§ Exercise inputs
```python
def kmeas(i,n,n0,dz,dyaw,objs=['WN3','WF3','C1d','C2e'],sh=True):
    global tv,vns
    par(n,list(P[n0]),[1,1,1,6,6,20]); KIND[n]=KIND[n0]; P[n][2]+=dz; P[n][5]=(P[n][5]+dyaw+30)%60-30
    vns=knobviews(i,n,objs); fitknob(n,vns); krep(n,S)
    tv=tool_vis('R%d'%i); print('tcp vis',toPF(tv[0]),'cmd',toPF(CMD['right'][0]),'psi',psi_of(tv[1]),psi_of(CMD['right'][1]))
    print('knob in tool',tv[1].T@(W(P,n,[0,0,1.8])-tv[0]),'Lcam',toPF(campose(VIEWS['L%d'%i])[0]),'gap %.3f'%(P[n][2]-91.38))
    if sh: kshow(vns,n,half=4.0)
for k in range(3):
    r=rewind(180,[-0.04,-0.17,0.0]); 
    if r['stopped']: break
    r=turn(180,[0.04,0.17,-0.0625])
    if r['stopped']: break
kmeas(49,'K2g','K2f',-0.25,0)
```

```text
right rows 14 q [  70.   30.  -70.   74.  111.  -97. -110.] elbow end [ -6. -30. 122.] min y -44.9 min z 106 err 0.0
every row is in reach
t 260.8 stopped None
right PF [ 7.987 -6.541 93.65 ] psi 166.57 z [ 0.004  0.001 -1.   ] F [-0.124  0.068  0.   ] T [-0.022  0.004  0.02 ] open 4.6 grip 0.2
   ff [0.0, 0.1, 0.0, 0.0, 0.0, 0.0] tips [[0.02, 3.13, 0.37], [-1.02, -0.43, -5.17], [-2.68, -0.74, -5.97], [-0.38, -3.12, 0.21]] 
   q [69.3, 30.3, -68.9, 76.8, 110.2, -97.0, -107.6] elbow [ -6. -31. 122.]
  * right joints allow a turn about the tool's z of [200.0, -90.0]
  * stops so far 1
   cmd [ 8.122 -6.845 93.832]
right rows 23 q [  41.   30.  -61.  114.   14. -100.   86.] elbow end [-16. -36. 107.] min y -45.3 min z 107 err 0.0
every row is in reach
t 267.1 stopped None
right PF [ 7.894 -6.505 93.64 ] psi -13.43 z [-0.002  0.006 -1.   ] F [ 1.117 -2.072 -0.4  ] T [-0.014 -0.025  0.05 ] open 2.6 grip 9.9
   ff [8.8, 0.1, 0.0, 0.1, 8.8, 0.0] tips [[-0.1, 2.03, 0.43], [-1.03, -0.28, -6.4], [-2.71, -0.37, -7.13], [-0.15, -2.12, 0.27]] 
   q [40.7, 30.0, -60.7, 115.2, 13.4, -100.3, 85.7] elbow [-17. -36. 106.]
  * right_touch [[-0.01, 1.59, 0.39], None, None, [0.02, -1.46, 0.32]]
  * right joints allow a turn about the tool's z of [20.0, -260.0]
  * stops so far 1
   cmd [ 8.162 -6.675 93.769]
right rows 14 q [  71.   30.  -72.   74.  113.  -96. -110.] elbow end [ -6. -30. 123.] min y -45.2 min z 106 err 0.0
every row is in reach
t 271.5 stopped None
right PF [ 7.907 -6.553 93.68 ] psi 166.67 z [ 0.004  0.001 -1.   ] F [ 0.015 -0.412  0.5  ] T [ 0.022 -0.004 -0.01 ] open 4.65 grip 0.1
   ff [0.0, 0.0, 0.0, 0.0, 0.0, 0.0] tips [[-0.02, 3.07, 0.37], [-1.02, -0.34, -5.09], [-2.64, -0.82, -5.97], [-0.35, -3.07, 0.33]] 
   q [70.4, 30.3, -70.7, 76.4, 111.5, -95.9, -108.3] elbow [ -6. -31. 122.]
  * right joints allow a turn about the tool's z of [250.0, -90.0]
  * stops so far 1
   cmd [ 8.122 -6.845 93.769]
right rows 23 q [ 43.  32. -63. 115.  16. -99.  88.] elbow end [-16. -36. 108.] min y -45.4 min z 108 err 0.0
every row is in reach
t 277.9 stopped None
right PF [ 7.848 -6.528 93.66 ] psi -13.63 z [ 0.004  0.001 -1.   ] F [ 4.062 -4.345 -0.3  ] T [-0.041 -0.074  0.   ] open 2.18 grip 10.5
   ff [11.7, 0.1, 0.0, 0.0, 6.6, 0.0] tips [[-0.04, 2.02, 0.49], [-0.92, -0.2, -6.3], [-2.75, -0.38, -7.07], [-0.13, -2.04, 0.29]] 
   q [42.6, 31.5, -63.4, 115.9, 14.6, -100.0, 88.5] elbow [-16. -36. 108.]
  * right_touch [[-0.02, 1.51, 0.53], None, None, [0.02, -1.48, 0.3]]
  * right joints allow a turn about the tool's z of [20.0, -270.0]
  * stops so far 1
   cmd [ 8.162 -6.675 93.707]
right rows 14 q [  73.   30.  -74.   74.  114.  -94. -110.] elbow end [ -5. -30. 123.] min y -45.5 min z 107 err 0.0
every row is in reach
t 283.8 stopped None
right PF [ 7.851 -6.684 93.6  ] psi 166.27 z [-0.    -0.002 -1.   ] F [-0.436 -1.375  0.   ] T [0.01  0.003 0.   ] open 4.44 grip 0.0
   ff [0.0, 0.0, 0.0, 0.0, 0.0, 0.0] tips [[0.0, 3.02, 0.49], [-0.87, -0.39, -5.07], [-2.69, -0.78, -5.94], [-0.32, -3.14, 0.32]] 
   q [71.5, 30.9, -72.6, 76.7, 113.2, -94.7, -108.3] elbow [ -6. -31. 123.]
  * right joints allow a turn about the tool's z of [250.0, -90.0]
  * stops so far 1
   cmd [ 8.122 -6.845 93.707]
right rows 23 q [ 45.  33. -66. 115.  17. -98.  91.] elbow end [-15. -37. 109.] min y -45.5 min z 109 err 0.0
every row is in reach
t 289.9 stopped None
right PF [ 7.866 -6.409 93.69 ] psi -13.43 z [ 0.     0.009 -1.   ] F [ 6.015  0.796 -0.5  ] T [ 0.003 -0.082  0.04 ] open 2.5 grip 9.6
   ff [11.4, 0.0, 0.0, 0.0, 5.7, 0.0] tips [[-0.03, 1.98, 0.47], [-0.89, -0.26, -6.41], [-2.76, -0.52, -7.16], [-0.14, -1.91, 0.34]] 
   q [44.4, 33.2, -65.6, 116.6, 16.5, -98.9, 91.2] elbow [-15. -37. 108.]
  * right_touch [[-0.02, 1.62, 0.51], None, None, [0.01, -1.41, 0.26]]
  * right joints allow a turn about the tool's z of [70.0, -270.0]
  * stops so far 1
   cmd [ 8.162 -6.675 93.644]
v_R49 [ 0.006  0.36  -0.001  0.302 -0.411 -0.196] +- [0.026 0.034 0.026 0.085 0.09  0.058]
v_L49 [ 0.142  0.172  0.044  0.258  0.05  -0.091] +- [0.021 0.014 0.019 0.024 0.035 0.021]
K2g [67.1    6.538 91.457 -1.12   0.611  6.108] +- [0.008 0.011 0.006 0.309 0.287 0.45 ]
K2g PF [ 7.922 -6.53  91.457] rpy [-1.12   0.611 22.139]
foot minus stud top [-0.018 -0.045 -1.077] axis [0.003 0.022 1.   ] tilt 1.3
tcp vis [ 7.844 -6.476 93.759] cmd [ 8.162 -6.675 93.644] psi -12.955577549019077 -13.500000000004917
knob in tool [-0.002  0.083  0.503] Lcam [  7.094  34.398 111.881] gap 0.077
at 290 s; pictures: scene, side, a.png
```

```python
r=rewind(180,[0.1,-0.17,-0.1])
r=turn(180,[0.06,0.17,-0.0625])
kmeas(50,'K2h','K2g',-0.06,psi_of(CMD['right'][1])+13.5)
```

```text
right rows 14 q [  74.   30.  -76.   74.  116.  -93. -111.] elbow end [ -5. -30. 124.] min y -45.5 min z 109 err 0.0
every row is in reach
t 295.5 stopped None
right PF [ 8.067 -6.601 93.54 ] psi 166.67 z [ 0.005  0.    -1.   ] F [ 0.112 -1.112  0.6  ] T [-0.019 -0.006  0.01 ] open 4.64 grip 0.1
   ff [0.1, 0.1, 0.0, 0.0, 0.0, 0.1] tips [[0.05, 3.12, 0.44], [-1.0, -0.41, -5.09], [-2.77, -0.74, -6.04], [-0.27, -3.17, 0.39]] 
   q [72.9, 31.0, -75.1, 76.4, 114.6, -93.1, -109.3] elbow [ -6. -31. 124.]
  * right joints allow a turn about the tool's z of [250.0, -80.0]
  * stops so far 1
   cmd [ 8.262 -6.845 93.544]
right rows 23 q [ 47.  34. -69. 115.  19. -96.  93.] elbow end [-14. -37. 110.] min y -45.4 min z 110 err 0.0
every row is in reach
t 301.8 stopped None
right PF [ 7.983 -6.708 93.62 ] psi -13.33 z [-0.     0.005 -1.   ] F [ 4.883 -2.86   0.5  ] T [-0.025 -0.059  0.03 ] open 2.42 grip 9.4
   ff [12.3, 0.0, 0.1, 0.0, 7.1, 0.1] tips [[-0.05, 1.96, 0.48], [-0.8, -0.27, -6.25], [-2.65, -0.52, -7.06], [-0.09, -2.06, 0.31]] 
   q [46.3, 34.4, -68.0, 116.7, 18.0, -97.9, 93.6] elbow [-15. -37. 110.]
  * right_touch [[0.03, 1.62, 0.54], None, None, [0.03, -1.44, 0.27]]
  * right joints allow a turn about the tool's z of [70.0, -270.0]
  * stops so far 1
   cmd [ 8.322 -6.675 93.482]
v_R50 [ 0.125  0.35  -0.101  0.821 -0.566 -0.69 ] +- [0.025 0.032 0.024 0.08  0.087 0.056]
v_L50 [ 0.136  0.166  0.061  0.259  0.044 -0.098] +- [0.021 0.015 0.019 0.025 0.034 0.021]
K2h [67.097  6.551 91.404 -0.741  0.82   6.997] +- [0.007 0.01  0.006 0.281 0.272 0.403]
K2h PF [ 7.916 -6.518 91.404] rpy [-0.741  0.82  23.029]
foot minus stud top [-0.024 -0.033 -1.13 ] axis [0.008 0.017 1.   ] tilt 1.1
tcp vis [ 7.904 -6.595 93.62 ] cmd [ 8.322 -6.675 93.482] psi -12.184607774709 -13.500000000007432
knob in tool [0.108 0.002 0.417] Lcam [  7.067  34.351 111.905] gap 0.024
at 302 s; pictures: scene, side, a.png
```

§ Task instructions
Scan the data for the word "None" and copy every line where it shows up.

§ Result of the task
t 260.8 stopped None
t 267.1 stopped None
  * right_touch [[-0.01, 1.59, 0.39], None, None, [0.02, -1.46, 0.32]]
t 271.5 stopped None
t 277.9 stopped None
  * right_touch [[-0.02, 1.51, 0.53], None, None, [0.02, -1.48, 0.3]]
t 283.8 stopped None
t 289.9 stopped None
  * right_touch [[-0.02, 1.62, 0.51], None, None, [0.01, -1.41, 0.26]]
t 295.5 stopped None
t 301.8 stopped None
  * right_touch [[0.03, 1.62, 0.54], None, None, [0.03, -1.44, 0.27]]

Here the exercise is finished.